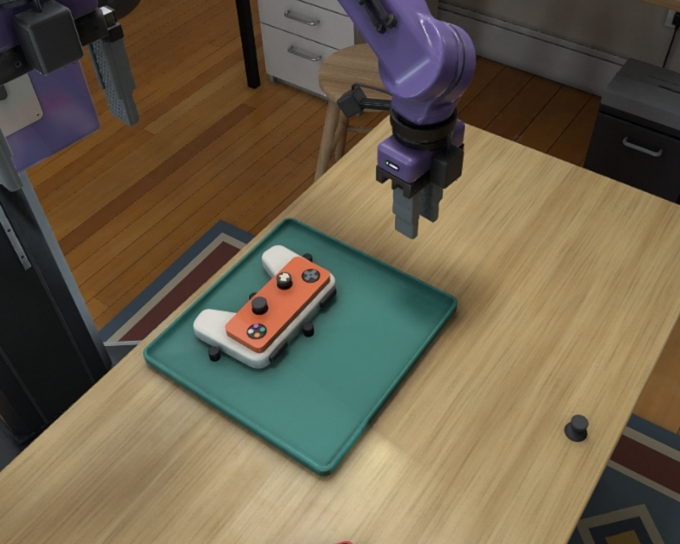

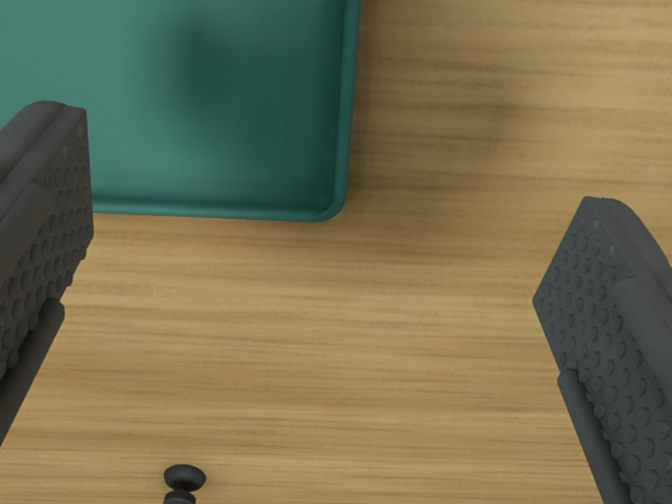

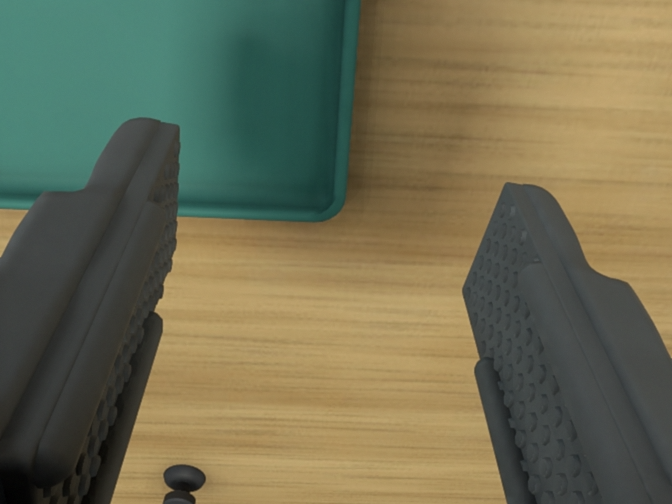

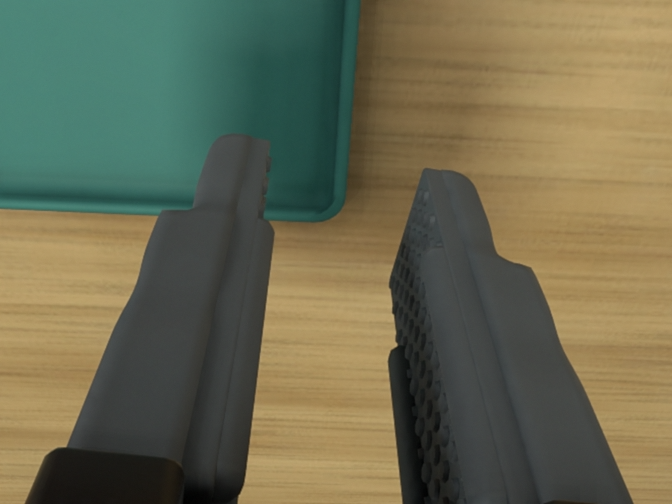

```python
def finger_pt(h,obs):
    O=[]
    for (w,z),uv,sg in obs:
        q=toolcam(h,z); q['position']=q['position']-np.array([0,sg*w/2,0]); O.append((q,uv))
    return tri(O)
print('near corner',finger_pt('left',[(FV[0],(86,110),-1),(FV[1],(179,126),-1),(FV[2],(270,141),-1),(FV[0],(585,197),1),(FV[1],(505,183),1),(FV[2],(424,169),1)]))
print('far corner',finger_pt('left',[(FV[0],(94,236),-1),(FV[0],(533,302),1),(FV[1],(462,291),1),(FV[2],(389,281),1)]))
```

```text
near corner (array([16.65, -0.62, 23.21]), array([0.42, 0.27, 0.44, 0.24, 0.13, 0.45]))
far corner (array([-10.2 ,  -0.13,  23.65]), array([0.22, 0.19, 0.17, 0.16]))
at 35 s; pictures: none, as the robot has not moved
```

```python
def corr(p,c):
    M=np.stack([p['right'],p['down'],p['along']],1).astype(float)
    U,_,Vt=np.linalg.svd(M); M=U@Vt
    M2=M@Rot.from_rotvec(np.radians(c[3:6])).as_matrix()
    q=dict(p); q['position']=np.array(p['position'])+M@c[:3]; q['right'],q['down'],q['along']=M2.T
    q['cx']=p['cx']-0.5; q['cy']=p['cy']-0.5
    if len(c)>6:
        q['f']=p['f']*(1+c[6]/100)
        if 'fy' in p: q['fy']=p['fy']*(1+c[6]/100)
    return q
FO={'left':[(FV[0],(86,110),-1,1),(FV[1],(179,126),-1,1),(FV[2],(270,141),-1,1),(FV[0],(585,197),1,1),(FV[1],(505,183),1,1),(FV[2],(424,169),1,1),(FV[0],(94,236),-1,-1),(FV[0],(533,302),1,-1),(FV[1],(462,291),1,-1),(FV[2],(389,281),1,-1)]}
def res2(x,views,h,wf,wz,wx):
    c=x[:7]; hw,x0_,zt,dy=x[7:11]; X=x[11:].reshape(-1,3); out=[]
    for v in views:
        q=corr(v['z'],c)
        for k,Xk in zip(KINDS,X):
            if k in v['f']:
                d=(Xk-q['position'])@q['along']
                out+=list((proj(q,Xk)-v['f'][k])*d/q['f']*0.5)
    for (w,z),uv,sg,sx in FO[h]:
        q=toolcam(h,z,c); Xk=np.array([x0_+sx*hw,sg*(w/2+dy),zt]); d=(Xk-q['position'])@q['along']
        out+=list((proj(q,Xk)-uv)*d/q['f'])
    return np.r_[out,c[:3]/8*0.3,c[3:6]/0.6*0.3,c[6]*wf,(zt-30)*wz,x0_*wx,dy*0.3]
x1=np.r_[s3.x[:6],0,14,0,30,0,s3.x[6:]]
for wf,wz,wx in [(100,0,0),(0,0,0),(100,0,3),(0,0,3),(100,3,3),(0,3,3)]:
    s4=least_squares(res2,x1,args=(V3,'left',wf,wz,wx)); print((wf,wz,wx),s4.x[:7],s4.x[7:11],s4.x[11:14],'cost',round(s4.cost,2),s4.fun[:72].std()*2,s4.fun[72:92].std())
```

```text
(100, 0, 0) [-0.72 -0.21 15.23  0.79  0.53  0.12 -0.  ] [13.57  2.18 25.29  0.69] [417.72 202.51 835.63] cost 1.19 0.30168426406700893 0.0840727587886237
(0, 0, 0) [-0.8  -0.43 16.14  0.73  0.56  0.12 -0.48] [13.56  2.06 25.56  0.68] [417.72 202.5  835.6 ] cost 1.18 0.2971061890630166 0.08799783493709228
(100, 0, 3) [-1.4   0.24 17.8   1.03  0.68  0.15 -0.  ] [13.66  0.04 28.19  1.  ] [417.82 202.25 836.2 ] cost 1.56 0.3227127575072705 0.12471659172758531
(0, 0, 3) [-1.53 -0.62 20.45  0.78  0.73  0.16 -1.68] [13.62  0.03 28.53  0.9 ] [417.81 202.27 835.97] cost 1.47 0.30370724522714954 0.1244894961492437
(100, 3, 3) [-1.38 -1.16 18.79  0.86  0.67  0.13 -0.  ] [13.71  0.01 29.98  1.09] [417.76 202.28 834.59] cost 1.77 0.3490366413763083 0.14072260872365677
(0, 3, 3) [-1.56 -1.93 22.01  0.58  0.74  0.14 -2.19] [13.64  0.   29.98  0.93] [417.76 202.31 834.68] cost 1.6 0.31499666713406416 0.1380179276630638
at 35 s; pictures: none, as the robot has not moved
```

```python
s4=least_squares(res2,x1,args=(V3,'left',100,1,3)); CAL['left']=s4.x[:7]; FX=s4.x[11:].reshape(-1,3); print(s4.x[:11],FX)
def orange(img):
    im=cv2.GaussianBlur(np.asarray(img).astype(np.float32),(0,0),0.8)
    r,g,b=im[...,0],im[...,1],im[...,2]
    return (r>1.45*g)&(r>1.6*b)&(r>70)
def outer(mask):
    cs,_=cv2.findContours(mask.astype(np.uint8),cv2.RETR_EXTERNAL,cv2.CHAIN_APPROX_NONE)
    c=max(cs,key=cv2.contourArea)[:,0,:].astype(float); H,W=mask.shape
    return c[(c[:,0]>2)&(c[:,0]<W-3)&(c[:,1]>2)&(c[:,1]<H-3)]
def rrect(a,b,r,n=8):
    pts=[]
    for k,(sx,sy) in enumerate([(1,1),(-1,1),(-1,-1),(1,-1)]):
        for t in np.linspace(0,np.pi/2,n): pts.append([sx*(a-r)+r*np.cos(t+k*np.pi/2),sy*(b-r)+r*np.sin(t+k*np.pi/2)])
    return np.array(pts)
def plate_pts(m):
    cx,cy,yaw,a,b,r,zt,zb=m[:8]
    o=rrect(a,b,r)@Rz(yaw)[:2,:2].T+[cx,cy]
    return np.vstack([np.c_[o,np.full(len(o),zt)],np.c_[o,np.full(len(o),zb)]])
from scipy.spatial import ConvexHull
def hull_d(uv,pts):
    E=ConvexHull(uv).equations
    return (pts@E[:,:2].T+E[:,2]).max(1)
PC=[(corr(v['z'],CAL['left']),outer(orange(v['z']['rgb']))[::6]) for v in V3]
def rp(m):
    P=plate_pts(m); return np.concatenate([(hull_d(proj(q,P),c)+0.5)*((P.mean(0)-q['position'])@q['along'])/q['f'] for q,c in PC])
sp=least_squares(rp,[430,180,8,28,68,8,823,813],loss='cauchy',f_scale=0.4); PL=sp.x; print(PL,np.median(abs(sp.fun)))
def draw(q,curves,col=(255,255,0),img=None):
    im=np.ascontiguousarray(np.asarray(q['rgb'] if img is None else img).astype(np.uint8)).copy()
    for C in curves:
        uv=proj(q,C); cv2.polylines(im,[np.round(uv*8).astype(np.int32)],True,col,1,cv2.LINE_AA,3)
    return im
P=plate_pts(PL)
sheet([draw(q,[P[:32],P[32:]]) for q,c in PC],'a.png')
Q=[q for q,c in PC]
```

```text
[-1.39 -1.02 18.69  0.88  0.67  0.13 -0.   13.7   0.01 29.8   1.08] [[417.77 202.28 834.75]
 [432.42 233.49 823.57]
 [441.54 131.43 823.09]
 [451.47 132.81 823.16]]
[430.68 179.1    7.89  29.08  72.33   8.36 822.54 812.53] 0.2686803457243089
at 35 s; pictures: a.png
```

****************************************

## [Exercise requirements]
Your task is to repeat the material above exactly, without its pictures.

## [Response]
```python
def finger_pt(h,obs):
    O=[]
    for (w,z),uv,sg in obs:
        q=toolcam(h,z); q['position']=q['position']-np.array([0,sg*w/2,0]); O.append((q,uv))
    return tri(O)
print('near corner',finger_pt('left',[(FV[0],(86,110),-1),(FV[1],(179,126),-1),(FV[2],(270,141),-1),(FV[0],(585,197),1),(FV[1],(505,183),1),(FV[2],(424,169),1)]))
print('far corner',finger_pt('left',[(FV[0],(94,236),-1),(FV[0],(533,302),1),(FV[1],(462,291),1),(FV[2],(389,281),1)]))
```

```text
near corner (array([16.65, -0.62, 23.21]), array([0.42, 0.27, 0.44, 0.24, 0.13, 0.45]))
far corner (array([-10.2 ,  -0.13,  23.65]), array([0.22, 0.19, 0.17, 0.16]))
at 35 s; pictures: none, as the robot has not moved
```

```python
def corr(p,c):
    M=np.stack([p['right'],p['down'],p['along']],1).astype(float)
    U,_,Vt=np.linalg.svd(M); M=U@Vt
    M2=M@Rot.from_rotvec(np.radians(c[3:6])).as_matrix()
    q=dict(p); q['position']=np.array(p['position'])+M@c[:3]; q['right'],q['down'],q['along']=M2.T
    q['cx']=p['cx']-0.5; q['cy']=p['cy']-0.5
    if len(c)>6:
        q['f']=p['f']*(1+c[6]/100)
        if 'fy' in p: q['fy']=p['fy']*(1+c[6]/100)
    return q
FO={'left':[(FV[0],(86,110),-1,1),(FV[1],(179,126),-1,1),(FV[2],(270,141),-1,1),(FV[0],(585,197),1,1),(FV[1],(505,183),1,1),(FV[2],(424,169),1,1),(FV[0],(94,236),-1,-1),(FV[0],(533,302),1,-1),(FV[1],(462,291),1,-1),(FV[2],(389,281),1,-1)]}
def res2(x,views,h,wf,wz,wx):
    c=x[:7]; hw,x0_,zt,dy=x[7:11]; X=x[11:].reshape(-1,3); out=[]
    for v in views:
        q=corr(v['z'],c)
        for k,Xk in zip(KINDS,X):
            if k in v['f']:
                d=(Xk-q['position'])@q['along']
                out+=list((proj(q,Xk)-v['f'][k])*d/q['f']*0.5)
    for (w,z),uv,sg,sx in FO[h]:
        q=toolcam(h,z,c); Xk=np.array([x0_+sx*hw,sg*(w/2+dy),zt]); d=(Xk-q['position'])@q['along']
        out+=list((proj(q,Xk)-uv)*d/q['f'])
    return np.r_[out,c[:3]/8*0.3,c[3:6]/0.6*0.3,c[6]*wf,(zt-30)*wz,x0_*wx,dy*0.3]
x1=np.r_[s3.x[:6],0,14,0,30,0,s3.x[6:]]
for wf,wz,wx in [(100,0,0),(0,0,0),(100,0,3),(0,0,3),(100,3,3),(0,3,3)]:
    s4=least_squares(res2,x1,args=(V3,'left',wf,wz,wx)); print((wf,wz,wx),s4.x[:7],s4.x[7:11],s4.x[11:14],'cost',round(s4.cost,2),s4.fun[:72].std()*2,s4.fun[72:92].std())
```

```text
(100, 0, 0) [-0.72 -0.21 15.23  0.79  0.53  0.12 -0.  ] [13.57  2.18 25.29  0.69] [417.72 202.51 835.63] cost 1.19 0.30168426406700893 0.0840727587886237
(0, 0, 0) [-0.8  -0.43 16.14  0.73  0.56  0.12 -0.48] [13.56  2.06 25.56  0.68] [417.72 202.5  835.6 ] cost 1.18 0.2971061890630166 0.08799783493709228
(100, 0, 3) [-1.4   0.24 17.8   1.03  0.68  0.15 -0.  ] [13.66  0.04 28.19  1.  ] [417.82 202.25 836.2 ] cost 1.56 0.3227127575072705 0.12471659172758531
(0, 0, 3) [-1.53 -0.62 20.45  0.78  0.73  0.16 -1.68] [13.62  0.03 28.53  0.9 ] [417.81 202.27 835.97] cost 1.47 0.30370724522714954 0.1244894961492437
(100, 3, 3) [-1.38 -1.16 18.79  0.86  0.67  0.13 -0.  ] [13.71  0.01 29.98  1.09] [417.76 202.28 834.59] cost 1.77 0.3490366413763083 0.14072260872365677
(0, 3, 3) [-1.56 -1.93 22.01  0.58  0.74  0.14 -2.19] [13.64  0.   29.98  0.93] [417.76 202.31 834.68] cost 1.6 0.31499666713406416 0.1380179276630638
at 35 s; pictures: none, as the robot has not moved
```

```python
s4=least_squares(res2,x1,args=(V3,'left',100,1,3)); CAL['left']=s4.x[:7]; FX=s4.x[11:].reshape(-1,3); print(s4.x[:11],FX)
def orange(img):
    im=cv2.GaussianBlur(np.asarray(img).astype(np.float32),(0,0),0.8)
    r,g,b=im[...,0],im[...,1],im[...,2]
    return (r>1.45*g)&(r>1.6*b)&(r>70)
def outer(mask):
    cs,_=cv2.findContours(mask.astype(np.uint8),cv2.RETR_EXTERNAL,cv2.CHAIN_APPROX_NONE)
    c=max(cs,key=cv2.contourArea)[:,0,:].astype(float); H,W=mask.shape
    return c[(c[:,0]>2)&(c[:,0]<W-3)&(c[:,1]>2)&(c[:,1]<H-3)]
def rrect(a,b,r,n=8):
    pts=[]
    for k,(sx,sy) in enumerate([(1,1),(-1,1),(-1,-1),(1,-1)]):
        for t in np.linspace(0,np.pi/2,n): pts.append([sx*(a-r)+r*np.cos(t+k*np.pi/2),sy*(b-r)+r*np.sin(t+k*np.pi/2)])
    return np.array(pts)
def plate_pts(m):
    cx,cy,yaw,a,b,r,zt,zb=m[:8]
    o=rrect(a,b,r)@Rz(yaw)[:2,:2].T+[cx,cy]
    return np.vstack([np.c_[o,np.full(len(o),zt)],np.c_[o,np.full(len(o),zb)]])
from scipy.spatial import ConvexHull
def hull_d(uv,pts):
    E=ConvexHull(uv).equations
    return (pts@E[:,:2].T+E[:,2]).max(1)
PC=[(corr(v['z'],CAL['left']),outer(orange(v['z']['rgb']))[::6]) for v in V3]
def rp(m):
    P=plate_pts(m); return np.concatenate([(hull_d(proj(q,P),c)+0.5)*((P.mean(0)-q['position'])@q['along'])/q['f'] for q,c in PC])
sp=least_squares(rp,[430,180,8,28,68,8,823,813],loss='cauchy',f_scale=0.4); PL=sp.x; print(PL,np.median(abs(sp.fun)))
def draw(q,curves,col=(255,255,0),img=None):
    im=np.ascontiguousarray(np.asarray(q['rgb'] if img is None else img).astype(np.uint8)).copy()
    for C in curves:
        uv=proj(q,C); cv2.polylines(im,[np.round(uv*8).astype(np.int32)],True,col,1,cv2.LINE_AA,3)
    return im
P=plate_pts(PL)
sheet([draw(q,[P[:32],P[32:]]) for q,c in PC],'a.png')
Q=[q for q,c in PC]
```

```text
[-1.39 -1.02 18.69  0.88  0.67  0.13 -0.   13.7   0.01 29.8   1.08] [[417.77 202.28 834.75]
 [432.42 233.49 823.57]
 [441.54 131.43 823.09]
 [451.47 132.81 823.16]]
[430.68 179.1    7.89  29.08  72.33   8.36 822.54 812.53] 0.2686803457243089
at 35 s; pictures: a.png
```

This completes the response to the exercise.